Apr 18, 2026· 7 min read· #kubernetes#debugging#production
Prerequisiteskubectl basicsKubernetes cluster accessService/Endpoint concepts

The pager went off at 3:04 AM. payment-api was in CrashLoopBackOff, restarting every 90 seconds. The alert that fired said "pod not ready" — useless. It told me what, not why. Here is the exact sequence I ran, and why it found the root cause in 8 minutes.

Step 1 — Confirm the blast radius

eknatha@prod ~
$ kubectl get pods -n payment-svc
payment-api-6d4f9b 0/1 CrashLoopBackOff 7 3m

Seven restarts in three minutes. The restart count is the single most useful number on this screen — it tells you the pod starts, runs briefly, then dies. That rules out image-pull and scheduling problems immediately.

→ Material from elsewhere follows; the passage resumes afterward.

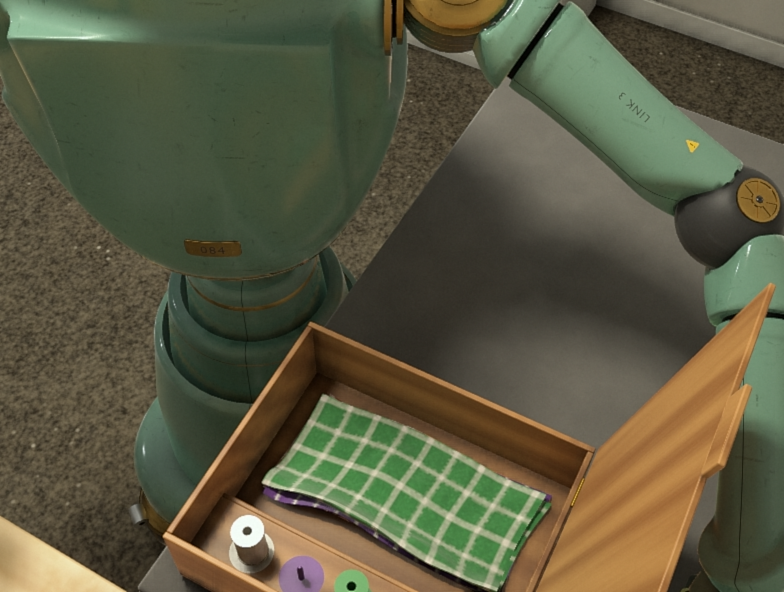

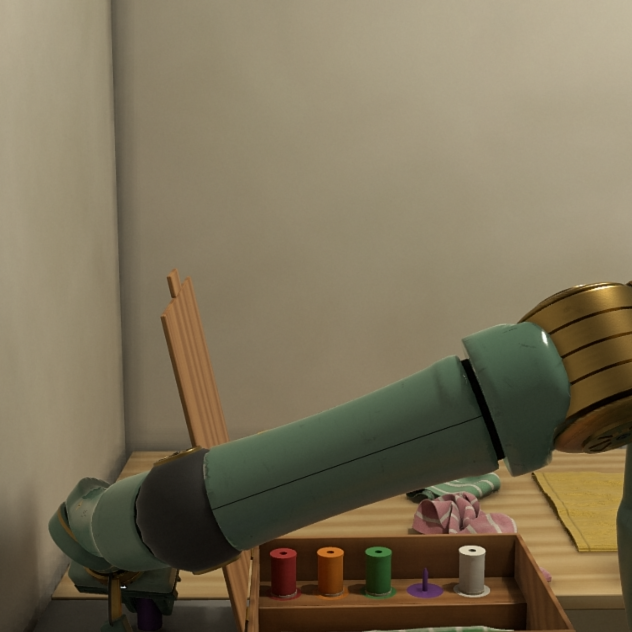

Step 2 — Read the previous container's logs

A crashing pod's current logs are often empty — it hasn't gotten far enough to log anything. The --previous flag reads the last terminated container instead:

eknatha@prod ~
$ kubectl logs payment-api-6d4f9b --previous
FATAL: Cannot connect to postgresdial tcp: connection refused

So the app dies on startup because it can't reach Postgres. But Postgres was healthy. The connection was being refused, not timing out — meaning nothing was listening at that address.

Step 3 — Inspect the Service the app dials

eknatha@prod ~
$ kubectl describe svc postgres-svc -n payment-svc
Endpoints: <none> ← found it

Endpoints: <none> is the smoking gun. A Service with no endpoints routes to nothing — every connection gets refused. The Service exists, but it's matching zero pods.

Step 4 — Why are there no endpoints?

A Service finds pods by label selector. If the selector doesn't match any running pod's labels, you get an empty endpoint list:

eknatha@prod ~
$ kubectl get svc postgres-svc -o jsonpath='{.spec.selector}'
{"app":"postgres-db"}
$ kubectl get pods -l app=postgres -n payment-svc
NAME READY STATUSpostgres-0 1/1 Running

There it is. The Service selects app=postgres-db. The actual pod is labelled app=postgres. Someone renamed the deployment label weeks ago and never updated the Service. It only surfaced now because the payment pod restarted and re-resolved DNS.

The fix

eknatha@prod ~
$ kubectl patch svc postgres-svc -n payment-svc \
-p '{"spec":{"selector":{"app":"postgres"}}}'service/postgres-svc patched

Endpoints populated instantly, the payment pod's next restart succeeded, and the CrashLoop cleared.

Why this will happen again

A selector mismatch produces no error anywhere. The Service is valid YAML. The pod is healthy. There's no event, no warning — just an empty endpoint list that silently black-holes traffic. The lesson: when a client gets connection refused to an in-cluster Service, check Endpoints: before anything else. Nine times out of ten it's <none>, and the cause is a label that drifted.